Он ответил не сразу.
– Что? Какие ещё меры?
– Я подумал, что тебе на некоторое время надо просто залечь на дно. Я буду вести наблюдение за домом и попытаюсь выяснить, насколько они настырны. В худшем случае придётся отправить тебя за границу. У меня есть контакты и для того, и для другого варианта, но вначале я должен ещё проверить эти контакты.

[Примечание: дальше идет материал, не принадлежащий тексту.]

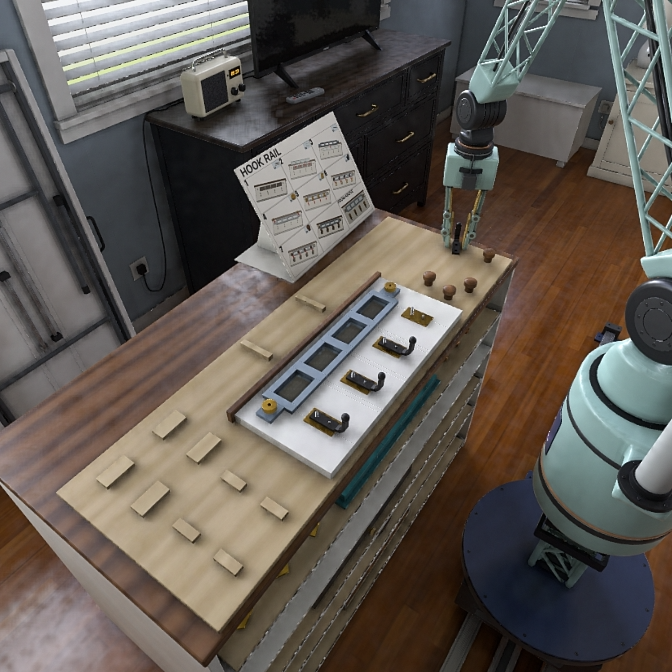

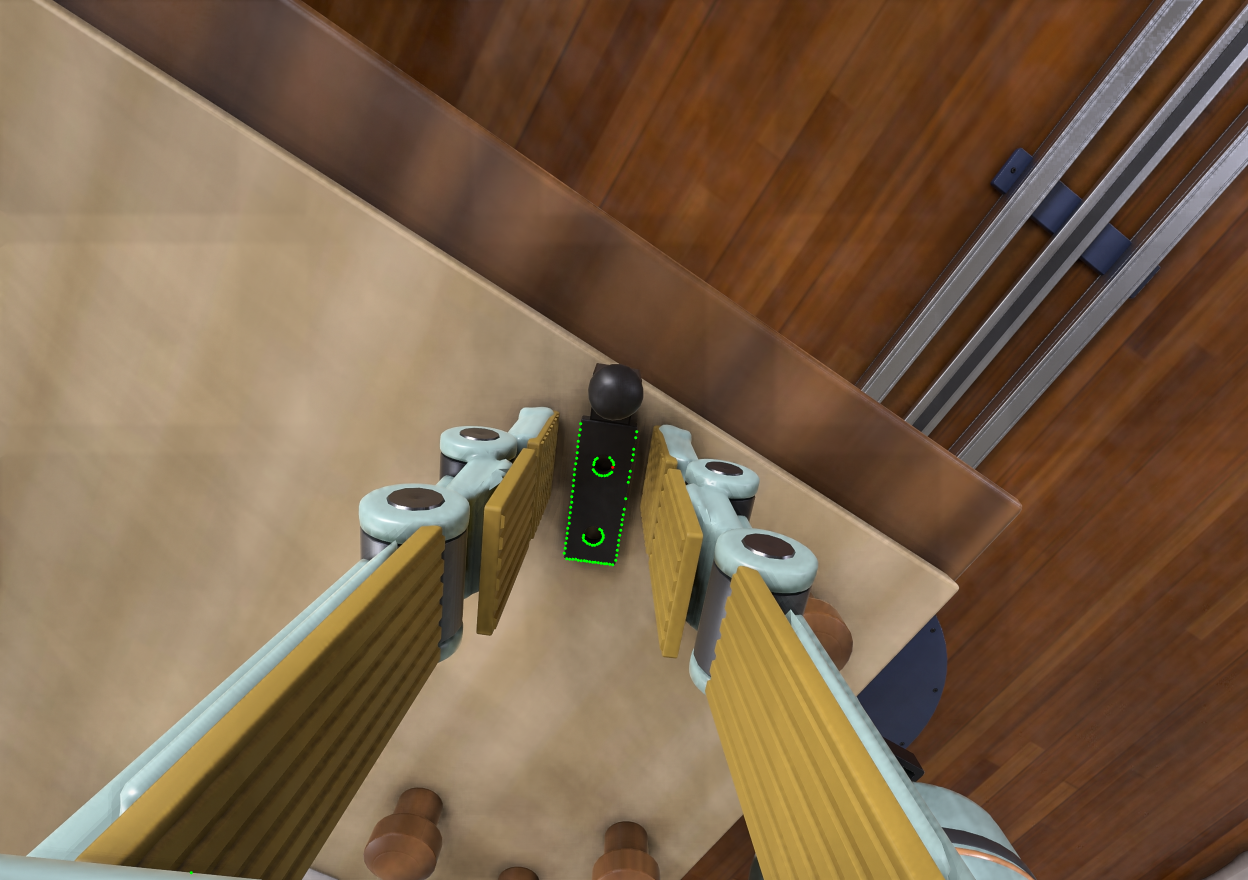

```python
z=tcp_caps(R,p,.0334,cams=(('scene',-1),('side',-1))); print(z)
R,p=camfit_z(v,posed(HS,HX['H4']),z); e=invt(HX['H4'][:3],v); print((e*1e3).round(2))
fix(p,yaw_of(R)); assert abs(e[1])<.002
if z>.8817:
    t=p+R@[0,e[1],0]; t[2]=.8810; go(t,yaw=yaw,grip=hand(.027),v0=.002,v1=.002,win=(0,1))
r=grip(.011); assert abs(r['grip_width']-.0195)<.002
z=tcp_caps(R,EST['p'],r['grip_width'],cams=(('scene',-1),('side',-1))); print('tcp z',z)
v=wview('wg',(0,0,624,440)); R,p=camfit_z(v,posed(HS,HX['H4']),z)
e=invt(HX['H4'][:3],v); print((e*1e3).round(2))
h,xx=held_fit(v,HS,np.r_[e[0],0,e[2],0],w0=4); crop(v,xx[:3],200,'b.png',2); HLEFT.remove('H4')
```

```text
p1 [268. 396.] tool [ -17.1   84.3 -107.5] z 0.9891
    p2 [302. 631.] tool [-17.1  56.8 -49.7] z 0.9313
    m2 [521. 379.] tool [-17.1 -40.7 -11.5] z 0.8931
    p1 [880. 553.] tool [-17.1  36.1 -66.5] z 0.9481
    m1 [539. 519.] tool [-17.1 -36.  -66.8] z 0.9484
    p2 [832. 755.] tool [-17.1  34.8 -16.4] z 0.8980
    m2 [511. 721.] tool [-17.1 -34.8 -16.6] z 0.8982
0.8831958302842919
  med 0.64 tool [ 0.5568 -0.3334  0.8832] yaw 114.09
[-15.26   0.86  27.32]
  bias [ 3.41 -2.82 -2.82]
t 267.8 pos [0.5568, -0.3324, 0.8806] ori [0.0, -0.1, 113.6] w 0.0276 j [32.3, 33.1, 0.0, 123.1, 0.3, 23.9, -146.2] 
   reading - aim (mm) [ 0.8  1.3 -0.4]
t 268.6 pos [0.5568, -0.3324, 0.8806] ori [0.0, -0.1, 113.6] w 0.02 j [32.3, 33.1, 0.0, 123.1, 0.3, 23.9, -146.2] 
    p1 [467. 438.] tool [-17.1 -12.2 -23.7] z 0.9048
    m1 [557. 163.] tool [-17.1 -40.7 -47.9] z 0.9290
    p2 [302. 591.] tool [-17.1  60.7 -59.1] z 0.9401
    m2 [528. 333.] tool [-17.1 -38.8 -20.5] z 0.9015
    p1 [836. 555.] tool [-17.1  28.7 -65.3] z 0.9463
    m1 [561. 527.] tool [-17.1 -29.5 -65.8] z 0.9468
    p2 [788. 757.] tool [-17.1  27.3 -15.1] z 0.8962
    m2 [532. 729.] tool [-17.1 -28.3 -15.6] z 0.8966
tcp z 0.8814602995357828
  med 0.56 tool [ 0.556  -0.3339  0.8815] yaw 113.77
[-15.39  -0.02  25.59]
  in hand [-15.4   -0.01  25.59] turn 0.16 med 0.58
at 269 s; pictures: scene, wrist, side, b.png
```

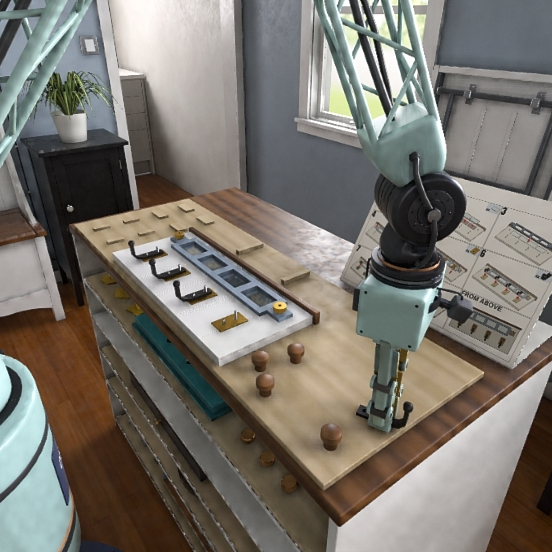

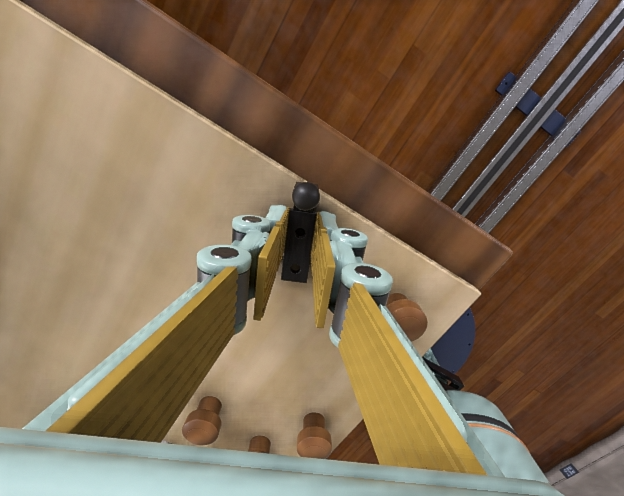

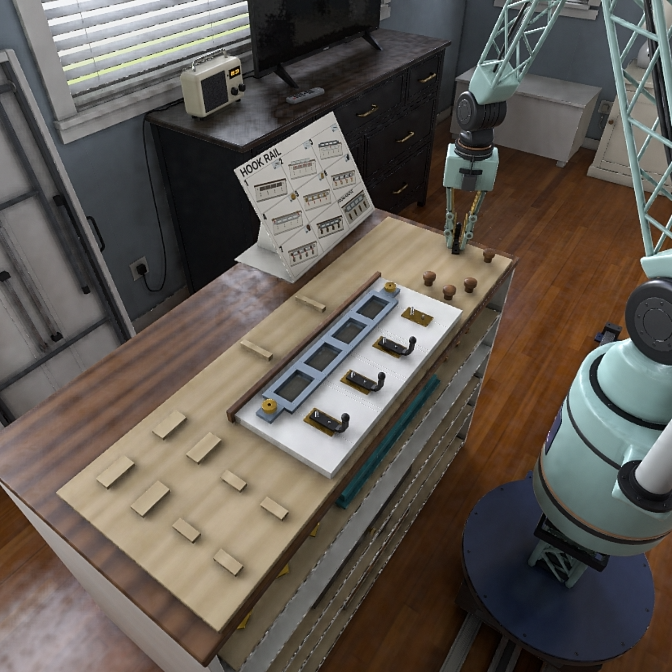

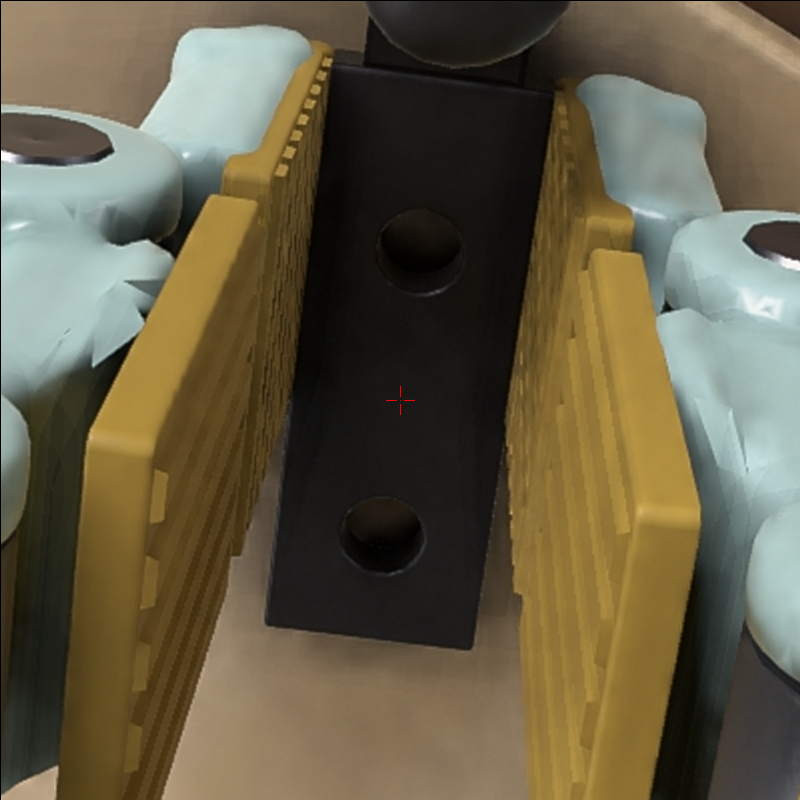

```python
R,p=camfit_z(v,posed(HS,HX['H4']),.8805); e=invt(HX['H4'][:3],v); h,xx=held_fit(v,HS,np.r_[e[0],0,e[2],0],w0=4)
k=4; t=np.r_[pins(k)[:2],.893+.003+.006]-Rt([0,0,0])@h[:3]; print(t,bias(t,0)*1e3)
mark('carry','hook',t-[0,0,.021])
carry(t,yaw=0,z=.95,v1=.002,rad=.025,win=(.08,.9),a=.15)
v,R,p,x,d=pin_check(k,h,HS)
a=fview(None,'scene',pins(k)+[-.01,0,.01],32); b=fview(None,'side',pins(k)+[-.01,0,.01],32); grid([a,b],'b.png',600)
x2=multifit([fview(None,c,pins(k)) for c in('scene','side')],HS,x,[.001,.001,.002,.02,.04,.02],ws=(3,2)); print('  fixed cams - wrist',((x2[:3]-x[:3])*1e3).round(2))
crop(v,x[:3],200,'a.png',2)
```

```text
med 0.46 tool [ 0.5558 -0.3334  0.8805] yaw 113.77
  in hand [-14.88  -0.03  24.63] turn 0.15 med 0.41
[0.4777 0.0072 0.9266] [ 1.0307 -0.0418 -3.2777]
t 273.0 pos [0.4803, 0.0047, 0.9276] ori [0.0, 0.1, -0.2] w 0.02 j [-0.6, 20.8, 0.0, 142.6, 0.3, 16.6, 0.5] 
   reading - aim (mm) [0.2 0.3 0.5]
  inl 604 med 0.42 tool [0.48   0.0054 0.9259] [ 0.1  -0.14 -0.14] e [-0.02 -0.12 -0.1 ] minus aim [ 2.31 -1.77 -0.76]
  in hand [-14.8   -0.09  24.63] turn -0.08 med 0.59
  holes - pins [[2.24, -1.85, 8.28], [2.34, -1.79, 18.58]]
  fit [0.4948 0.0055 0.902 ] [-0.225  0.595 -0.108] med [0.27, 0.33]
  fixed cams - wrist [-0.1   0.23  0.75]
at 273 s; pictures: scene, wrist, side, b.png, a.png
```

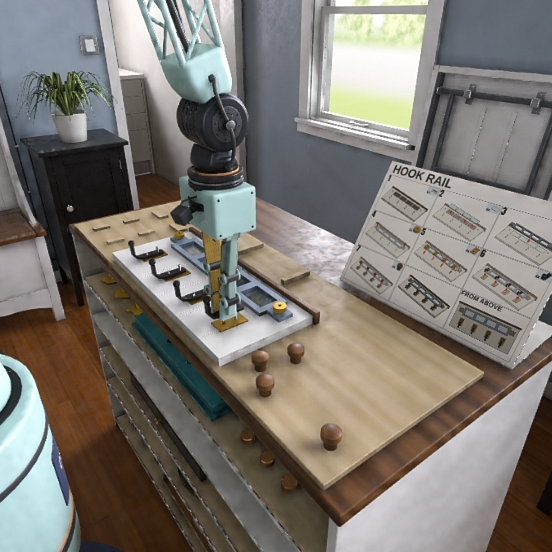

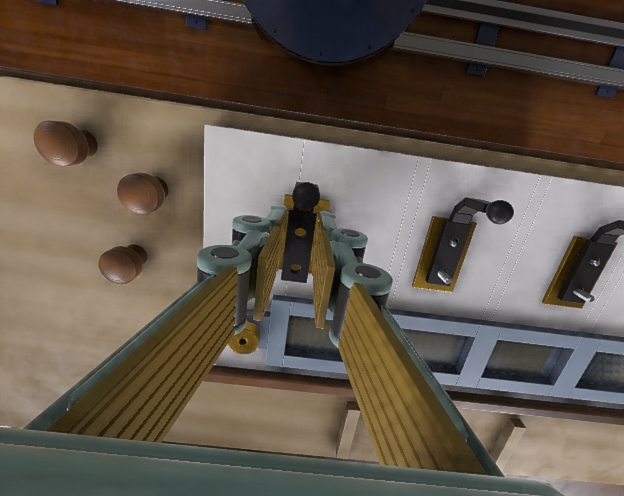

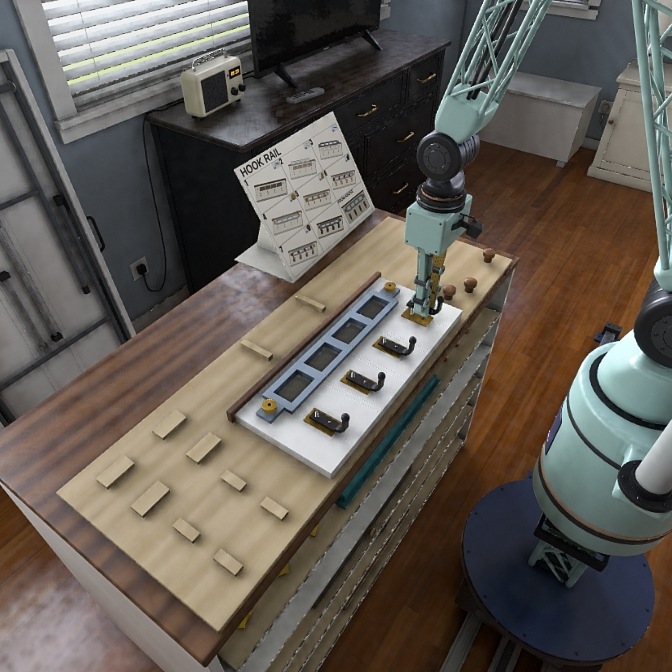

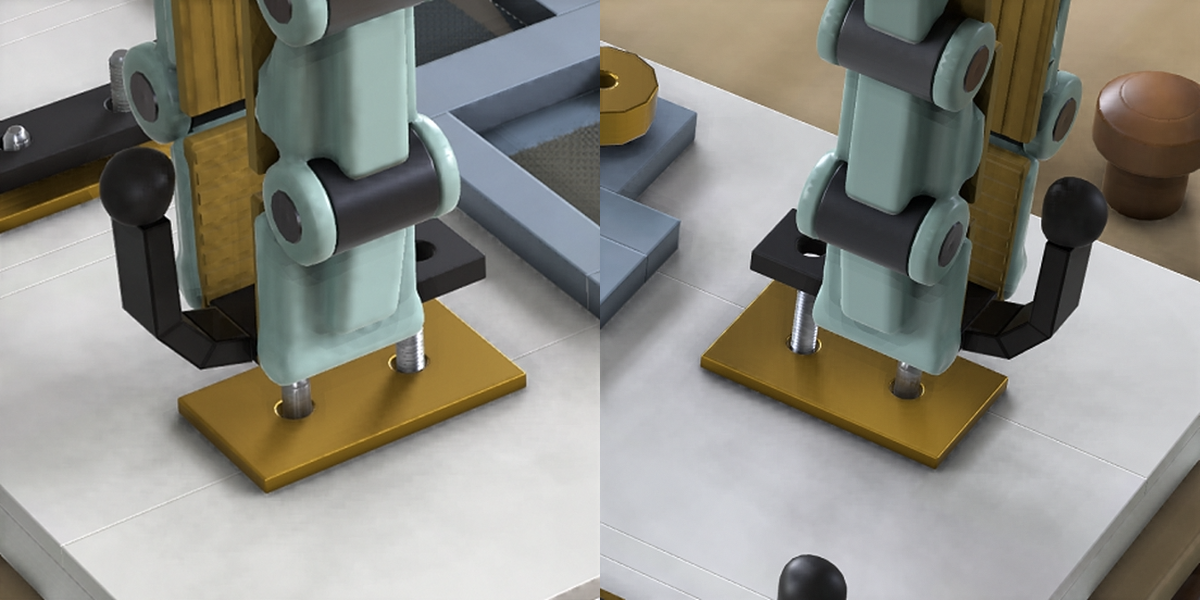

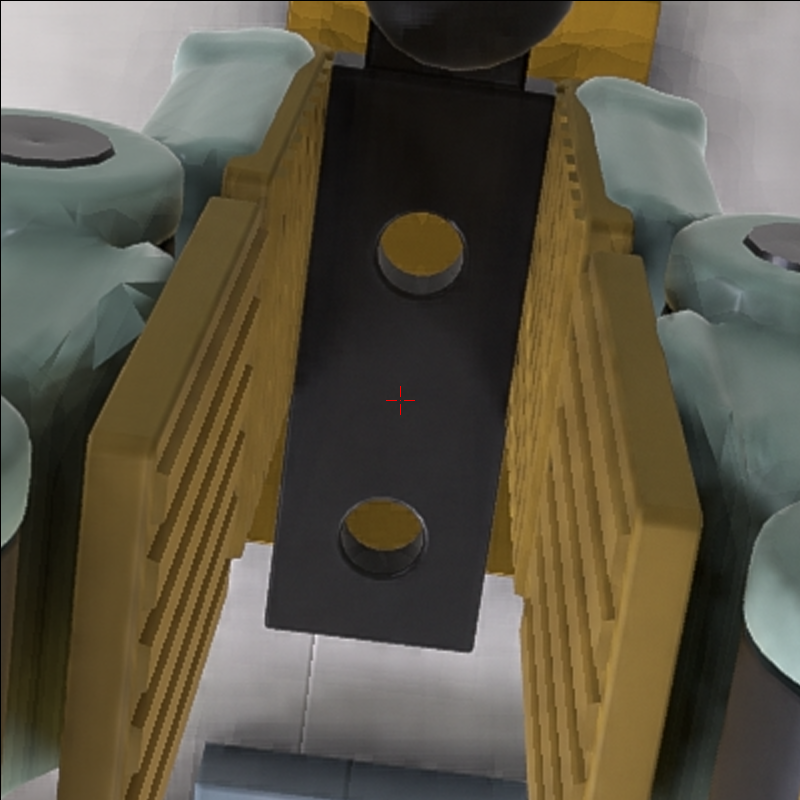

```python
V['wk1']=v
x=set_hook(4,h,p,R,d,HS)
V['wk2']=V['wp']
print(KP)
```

– Забудь об этом, – фыркнул он. – Я никуда не поеду.
Ого! Что это с ним?
– Как только закончатся нобелевские торжества, на тебя откроется сезон охоты, – сказал я. – Это тебе ясно?
– Ну и что. Мне плевать.
Он явно дошёл до ручки. Я выглянул из окна, в серое утро понедельника под пергаментным небом, и у меня возникло желание дать моему не очень любимому зятю надежду, даже если я сам её не имею.
– Ещё не всё потеряно, – сказал я и объявил ему, что нашёл Димитрия и что он занят тем, что пытается расшифровать дискету. – Наверное, у Хунгербюля были основания так зашифровать этот файл. И хранить дискету в сейфе.
Я слушал, как некоторое время дышал Ганс-Улоф.
– Кто такой Димитрий? – спросил он.
Я расписал ему Димитрия Курякова в самых ярких красках. Компьютерный хакер божьей милостью, человек с волшебными руками и выдающимся интеллектом русского математика, который способен поставить на колени любую компьютерную систему. Разве не знак качества то, что полиции России, США и ещё полудюжины стран разыскивают его? Более того, даже отдел шведской полиции по делам иностранцев, которую не сдвинешь с места, и то разыскивает его и даже хочет выдать России.